Iran Barbosa

Uma estratégia maquiavélica

Minas tem o pior gasto em saúde dos últimos cinco anos

Por Da Redação
Publicado em 18 de setembro de 2019 | 03:01
 
 

“O homem esquece mais facilmente a morte do pai do que a perda do patrimônio”. Em pleno século XXI, o governo de Minas parece determinado a testar essa máxima de Nicolau Maquiavel, escrita em 1513.

Na saga para conseguir colocar os salários dos servidores estaduais em dia até o início do ano que vem, o Estado simplesmente decidiu ignorar completamente a obrigação constitucional de usar 15% do Orçamento em saúde e reduziu os gastos na área em mais de R$ 500 milhões em relação ao mesmo período de 2018. É o menor gasto em saúde dos últimos cinco anos.

Não deixa de ser estarrecedor pensar que, em 2014, quando Minas Gerais tinha um Orçamento de “apenas” R$ 51 bilhões (contra R$ 67 bilhões do mesmo período em 2019), foram investidos cerca de R$ 400 milhões a mais em saúde do que neste ano. Com um detalhe: em 2014, apenas 9,5% do Orçamento estadual tinha sido gasto com saúde – o que já era considerado pouco.

A aposta de se pagar em dia com o dinheiro da saúde vem de uma visão maquiavélica na qual se acredita que o eleitor sempre teve uma impressão ruim da saúde. Logo, seria incapaz de perceber (ou denunciar) a diferença entre um serviço de saúde ruim e outro péssimo.

Por outro lado, o ganho político em se pagar os salários em dia é enorme, pois o eleitor conseguiria ver facilmente a diferença entre um governo que não paga em dia e outro que paga.

Nesse meio-tempo, as mortes no Estado sobem assustadoramente – as causadas por dengue, por exemplo, dobraram em um ano. É o “genocídio anunciado”, que denunciei aqui há sete meses, agora se tornando realidade.

Existem várias formas de colocar os salários dos servidores em dia que, literalmente, exigiriam menos sacrifícios (humanos). No entanto, optou-se pela estratégia mais fácil (e mais danosa).

Entenda: 90% da receita do Estado é destinada a salários e aposentadorias. Então, Minas sempre teve como pagar os salários em dia. Este nunca foi o desafio. O desafio era (e continua a ser) como voltar a pagar salários em dia sem comprometer os serviços mais essenciais.

A situação atual da saúde em Minas é tão calamitosa que faltam itens básicos nos hospitais – de papel higiênico a esparadrapo. Situação que só não está pior porque a Prefeitura de Belo Horizonte mais que dobrou seus gastos em saúde para manter os hospitais da capital de portas abertas.

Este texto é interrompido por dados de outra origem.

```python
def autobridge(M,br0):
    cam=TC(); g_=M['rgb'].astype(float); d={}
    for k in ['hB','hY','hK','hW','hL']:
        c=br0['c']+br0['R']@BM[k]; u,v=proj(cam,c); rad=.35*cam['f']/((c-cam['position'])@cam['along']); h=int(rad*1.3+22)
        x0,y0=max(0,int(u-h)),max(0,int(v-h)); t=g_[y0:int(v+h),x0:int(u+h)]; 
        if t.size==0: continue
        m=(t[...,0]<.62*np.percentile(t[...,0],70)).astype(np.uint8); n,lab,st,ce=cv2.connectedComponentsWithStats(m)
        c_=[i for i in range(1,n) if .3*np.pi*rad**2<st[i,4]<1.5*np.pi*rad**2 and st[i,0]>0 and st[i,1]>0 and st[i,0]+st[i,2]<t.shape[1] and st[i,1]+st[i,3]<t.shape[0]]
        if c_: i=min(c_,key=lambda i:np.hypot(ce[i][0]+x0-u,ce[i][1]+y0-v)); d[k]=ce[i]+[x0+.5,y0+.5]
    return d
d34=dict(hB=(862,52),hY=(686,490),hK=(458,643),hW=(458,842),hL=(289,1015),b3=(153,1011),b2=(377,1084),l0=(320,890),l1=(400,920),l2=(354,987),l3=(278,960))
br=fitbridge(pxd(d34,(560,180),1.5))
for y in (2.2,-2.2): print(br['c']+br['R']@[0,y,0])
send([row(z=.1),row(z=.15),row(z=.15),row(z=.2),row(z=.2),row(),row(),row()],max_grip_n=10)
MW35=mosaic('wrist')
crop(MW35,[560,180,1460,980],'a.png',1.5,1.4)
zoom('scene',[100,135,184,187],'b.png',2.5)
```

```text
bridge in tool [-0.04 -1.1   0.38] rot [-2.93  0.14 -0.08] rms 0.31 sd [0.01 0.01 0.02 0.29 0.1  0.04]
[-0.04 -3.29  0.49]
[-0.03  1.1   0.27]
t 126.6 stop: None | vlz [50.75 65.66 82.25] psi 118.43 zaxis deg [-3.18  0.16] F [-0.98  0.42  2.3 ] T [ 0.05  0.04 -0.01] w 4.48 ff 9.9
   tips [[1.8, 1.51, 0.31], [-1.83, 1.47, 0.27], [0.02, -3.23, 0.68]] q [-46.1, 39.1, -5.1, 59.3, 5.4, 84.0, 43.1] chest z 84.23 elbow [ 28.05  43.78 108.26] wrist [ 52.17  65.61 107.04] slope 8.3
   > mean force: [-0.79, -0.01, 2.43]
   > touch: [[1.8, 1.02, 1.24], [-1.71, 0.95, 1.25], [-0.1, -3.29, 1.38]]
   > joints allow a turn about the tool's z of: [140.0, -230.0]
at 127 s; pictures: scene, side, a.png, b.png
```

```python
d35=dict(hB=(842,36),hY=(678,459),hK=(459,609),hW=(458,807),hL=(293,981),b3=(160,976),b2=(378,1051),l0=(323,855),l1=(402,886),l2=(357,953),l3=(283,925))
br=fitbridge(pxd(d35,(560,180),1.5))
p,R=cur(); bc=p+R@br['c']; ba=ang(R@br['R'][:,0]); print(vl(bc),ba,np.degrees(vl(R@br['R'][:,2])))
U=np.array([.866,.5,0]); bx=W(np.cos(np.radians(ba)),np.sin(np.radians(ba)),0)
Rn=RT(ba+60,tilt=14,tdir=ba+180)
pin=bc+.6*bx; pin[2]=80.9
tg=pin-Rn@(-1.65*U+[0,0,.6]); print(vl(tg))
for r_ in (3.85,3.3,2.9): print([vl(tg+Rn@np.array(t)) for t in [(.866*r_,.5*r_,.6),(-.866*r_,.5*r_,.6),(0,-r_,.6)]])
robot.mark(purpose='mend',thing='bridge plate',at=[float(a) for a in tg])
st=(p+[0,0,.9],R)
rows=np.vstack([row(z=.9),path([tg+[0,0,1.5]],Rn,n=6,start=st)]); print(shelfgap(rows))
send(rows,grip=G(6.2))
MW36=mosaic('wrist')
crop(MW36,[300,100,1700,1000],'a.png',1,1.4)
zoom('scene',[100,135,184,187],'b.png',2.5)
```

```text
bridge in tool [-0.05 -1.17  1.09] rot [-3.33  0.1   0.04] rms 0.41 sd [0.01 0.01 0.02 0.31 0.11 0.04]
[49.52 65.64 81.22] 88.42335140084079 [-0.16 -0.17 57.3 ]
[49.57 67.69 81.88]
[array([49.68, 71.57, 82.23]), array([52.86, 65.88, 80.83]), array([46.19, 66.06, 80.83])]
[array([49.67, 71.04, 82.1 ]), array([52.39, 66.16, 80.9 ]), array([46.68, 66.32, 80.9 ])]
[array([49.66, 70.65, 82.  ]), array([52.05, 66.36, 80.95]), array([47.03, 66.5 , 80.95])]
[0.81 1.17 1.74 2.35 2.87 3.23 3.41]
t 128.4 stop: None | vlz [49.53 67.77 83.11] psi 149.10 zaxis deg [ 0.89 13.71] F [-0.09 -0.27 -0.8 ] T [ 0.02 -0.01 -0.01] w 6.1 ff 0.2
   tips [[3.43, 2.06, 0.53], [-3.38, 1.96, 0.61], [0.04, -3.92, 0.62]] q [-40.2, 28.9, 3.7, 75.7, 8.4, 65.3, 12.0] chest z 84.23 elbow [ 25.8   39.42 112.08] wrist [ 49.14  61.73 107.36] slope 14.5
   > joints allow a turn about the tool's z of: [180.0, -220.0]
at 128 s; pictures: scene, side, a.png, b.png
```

Belo Horizonte, que antes atendia algo próximo de um terço das cidades de Minas em seus hospitais, agora abriga 68%. É o êxodo hospitalar.

O mais irônico disso tudo é que eleitoralmente o prefeito de Belo Horizonte talvez saia mais prejudicado do que o governador. Afinal, é possível que o eleitor da capital possa não ver e/ou reconhecer o esforço feito na área da saúde, pois a quantidade de pessoas que vêm do interior impede grandes saltos na qualidade dos serviços prestados na capital. É possível, portanto, que no futuro a população veja como herói quem manteve seu patrimônio, mas matou seu pai, deixando de dar valor a quem salvou inúmeros pais em Minas. Porém, isso quem dizia era Maquiavel. Eu prefiro achar que ele estava errado.